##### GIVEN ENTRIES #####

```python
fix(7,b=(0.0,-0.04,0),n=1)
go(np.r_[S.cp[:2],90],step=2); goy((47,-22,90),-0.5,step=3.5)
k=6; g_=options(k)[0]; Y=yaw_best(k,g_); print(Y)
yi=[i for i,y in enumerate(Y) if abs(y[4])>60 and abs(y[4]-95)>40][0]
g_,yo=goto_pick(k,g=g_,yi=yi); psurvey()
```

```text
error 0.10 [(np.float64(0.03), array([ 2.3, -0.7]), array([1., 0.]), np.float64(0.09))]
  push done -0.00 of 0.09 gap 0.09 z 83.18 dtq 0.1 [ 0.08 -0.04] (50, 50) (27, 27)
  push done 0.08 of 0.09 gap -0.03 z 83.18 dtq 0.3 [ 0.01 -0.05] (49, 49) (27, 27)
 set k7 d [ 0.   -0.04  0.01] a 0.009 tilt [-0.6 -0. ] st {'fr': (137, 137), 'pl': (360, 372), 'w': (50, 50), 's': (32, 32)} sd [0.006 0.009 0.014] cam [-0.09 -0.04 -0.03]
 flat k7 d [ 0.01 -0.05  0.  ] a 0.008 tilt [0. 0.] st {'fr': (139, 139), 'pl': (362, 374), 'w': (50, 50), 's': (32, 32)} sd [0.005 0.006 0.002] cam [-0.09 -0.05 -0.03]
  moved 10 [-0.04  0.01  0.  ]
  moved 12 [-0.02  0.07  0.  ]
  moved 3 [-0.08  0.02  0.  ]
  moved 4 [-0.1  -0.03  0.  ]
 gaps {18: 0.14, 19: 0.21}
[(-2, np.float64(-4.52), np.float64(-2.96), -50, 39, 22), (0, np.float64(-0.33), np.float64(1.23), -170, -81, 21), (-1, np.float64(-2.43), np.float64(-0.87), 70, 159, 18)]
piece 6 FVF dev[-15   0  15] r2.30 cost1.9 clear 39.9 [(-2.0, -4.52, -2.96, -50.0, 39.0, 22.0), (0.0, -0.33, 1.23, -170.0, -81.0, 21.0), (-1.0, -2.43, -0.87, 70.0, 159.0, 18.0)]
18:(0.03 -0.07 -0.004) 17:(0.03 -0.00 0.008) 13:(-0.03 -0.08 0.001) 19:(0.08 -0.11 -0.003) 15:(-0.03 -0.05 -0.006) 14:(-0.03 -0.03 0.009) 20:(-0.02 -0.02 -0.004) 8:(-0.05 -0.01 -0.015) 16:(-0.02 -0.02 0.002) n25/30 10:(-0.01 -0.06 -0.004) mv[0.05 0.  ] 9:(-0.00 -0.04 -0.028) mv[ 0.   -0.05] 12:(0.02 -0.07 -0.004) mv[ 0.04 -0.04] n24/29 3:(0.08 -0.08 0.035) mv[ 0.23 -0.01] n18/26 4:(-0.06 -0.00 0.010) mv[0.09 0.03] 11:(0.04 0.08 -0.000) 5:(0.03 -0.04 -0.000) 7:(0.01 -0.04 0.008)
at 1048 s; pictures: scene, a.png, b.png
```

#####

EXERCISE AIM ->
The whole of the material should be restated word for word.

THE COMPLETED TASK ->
```python
fix(7,b=(0.0,-0.04,0),n=1)
go(np.r_[S.cp[:2],90],step=2); goy((47,-22,90),-0.5,step=3.5)
k=6; g_=options(k)[0]; Y=yaw_best(k,g_); print(Y)
yi=[i for i,y in enumerate(Y) if abs(y[4])>60 and abs(y[4]-95)>40][0]
g_,yo=goto_pick(k,g=g_,yi=yi); psurvey()
```

```text
error 0.10 [(np.float64(0.03), array([ 2.3, -0.7]), array([1., 0.]), np.float64(0.09))]
  push done -0.00 of 0.09 gap 0.09 z 83.18 dtq 0.1 [ 0.08 -0.04] (50, 50) (27, 27)
  push done 0.08 of 0.09 gap -0.03 z 83.18 dtq 0.3 [ 0.01 -0.05] (49, 49) (27, 27)
 set k7 d [ 0.   -0.04  0.01] a 0.009 tilt [-0.6 -0. ] st {'fr': (137, 137), 'pl': (360, 372), 'w': (50, 50), 's': (32, 32)} sd [0.006 0.009 0.014] cam [-0.09 -0.04 -0.03]
 flat k7 d [ 0.01 -0.05  0.  ] a 0.008 tilt [0. 0.] st {'fr': (139, 139), 'pl': (362, 374), 'w': (50, 50), 's': (32, 32)} sd [0.005 0.006 0.002] cam [-0.09 -0.05 -0.03]
  moved 10 [-0.04  0.01  0.  ]
  moved 12 [-0.02  0.07  0.  ]
  moved 3 [-0.08  0.02  0.  ]
  moved 4 [-0.1  -0.03  0.  ]
 gaps {18: 0.14, 19: 0.21}
[(-2, np.float64(-4.52), np.float64(-2.96), -50, 39, 22), (0, np.float64(-0.33), np.float64(1.23), -170, -81, 21), (-1, np.float64(-2.43), np.float64(-0.87), 70, 159, 18)]
piece 6 FVF dev[-15   0  15] r2.30 cost1.9 clear 39.9 [(-2.0, -4.52, -2.96, -50.0, 39.0, 22.0), (0.0, -0.33, 1.23, -170.0, -81.0, 21.0), (-1.0, -2.43, -0.87, 70.0, 159.0, 18.0)]
18:(0.03 -0.07 -0.004) 17:(0.03 -0.00 0.008) 13:(-0.03 -0.08 0.001) 19:(0.08 -0.11 -0.003) 15:(-0.03 -0.05 -0.006) 14:(-0.03 -0.03 0.009) 20:(-0.02 -0.02 -0.004) 8:(-0.05 -0.01 -0.015) 16:(-0.02 -0.02 0.002) n25/30 10:(-0.01 -0.06 -0.004) mv[0.05 0.  ] 9:(-0.00 -0.04 -0.028) mv[ 0.   -0.05] 12:(0.02 -0.07 -0.004) mv[ 0.04 -0.04] n24/29 3:(0.08 -0.08 0.035) mv[ 0.23 -0.01] n18/26 4:(-0.06 -0.00 0.010) mv[0.09 0.03] 11:(0.04 0.08 -0.000) 5:(0.03 -0.04 -0.000) 7:(0.01 -0.04 0.008)
at 1048 s; pictures: scene, a.png, b.png
```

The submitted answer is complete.